Billy had mixed feelings about forsaking the diploma, because he knew his m
other’s heart would be broken. She knew he was a smart kid and wanted him to go to college. To fail to graduate was an aberration in middle-class Hicksville. She worried about his future.
Billy says, “I knew that it would hurt her, and she’d had a tough enough time as it was, because she was a single mother. She couldn’t get good jobs. We were the poor family on the block. But I didn’t give a rat’s ass. I even said, ‘I’m not going to go to Columbia University. I’m going to Columbia Records. I don’t need any more of this. Summer school? I’m not going to put one more day into this penal institution, because I hate it.’ ”
Once Billy was in a working band, an irrevocable life change occurred: “I knew I was going to be a musician. I didn’t exactly know how I was going to make a living at it, whether it was writing, playing, recording, being a session guy, or being part of the band, I didn’t know, but that’s what I was going to do.
“I remember one night on a road trip in 1986, in some hotel room, I was moved to write my mom about what her loyalty and persistence and inspiration had meant to me. A few days later came the first of two letters in which she returned the sentiments. I was really touched by them.”

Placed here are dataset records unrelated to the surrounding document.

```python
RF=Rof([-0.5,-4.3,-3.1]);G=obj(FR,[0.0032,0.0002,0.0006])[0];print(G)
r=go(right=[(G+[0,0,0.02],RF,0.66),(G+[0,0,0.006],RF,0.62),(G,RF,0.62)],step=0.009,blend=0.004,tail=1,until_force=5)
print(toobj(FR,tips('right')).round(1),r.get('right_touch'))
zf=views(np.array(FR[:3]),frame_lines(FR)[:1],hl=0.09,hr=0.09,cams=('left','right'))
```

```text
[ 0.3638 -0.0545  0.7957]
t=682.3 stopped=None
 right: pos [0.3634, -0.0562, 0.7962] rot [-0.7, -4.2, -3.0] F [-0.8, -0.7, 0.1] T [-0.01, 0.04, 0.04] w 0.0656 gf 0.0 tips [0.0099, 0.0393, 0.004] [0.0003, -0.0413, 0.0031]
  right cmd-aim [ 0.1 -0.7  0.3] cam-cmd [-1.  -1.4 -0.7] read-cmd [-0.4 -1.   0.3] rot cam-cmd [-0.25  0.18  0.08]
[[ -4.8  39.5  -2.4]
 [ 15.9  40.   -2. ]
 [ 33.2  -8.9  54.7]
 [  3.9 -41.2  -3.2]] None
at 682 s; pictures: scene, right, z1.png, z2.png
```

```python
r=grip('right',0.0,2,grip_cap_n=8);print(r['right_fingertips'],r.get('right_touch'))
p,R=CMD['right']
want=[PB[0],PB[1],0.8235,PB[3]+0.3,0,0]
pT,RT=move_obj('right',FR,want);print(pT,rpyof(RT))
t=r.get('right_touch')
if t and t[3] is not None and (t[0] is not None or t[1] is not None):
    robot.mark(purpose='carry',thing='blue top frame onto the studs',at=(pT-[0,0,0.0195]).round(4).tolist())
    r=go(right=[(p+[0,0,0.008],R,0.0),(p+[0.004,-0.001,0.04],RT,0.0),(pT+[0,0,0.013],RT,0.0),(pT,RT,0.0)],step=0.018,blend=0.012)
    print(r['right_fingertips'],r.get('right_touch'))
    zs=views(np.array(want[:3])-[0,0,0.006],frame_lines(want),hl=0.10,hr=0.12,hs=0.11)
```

“God,” Roz wrote, “I enjoyed being your mother. I was so lucky. I had a ray of sunshine living right in my own house.” The letter continued:
And it didn’t take anything big to “turn you on.” You were so appreciative of the smallest things. A new map for your room—“Wow!” A new plaid shirt. “Gee—neato!” Books brought home from the library. “Hey, great!” A plate of spaghetti—“Hot dog.” We never had any money, but we communicated, we laughed, we cried, we celebrated holidays, birthdays, picnics, shows, concerts, friends, grandpas, grandmas, aunts. We were a family who were there for each other when times were good or bad. And your laughter and your music and your enthusiasm brought so much life to that little house in Hicksville. Between you and Judy and me and our pets, it was a home, and no money in the world could buy that pleasure I had from knowing the joy of living in that home with those fabulous kids. The quiet was deafening when you left.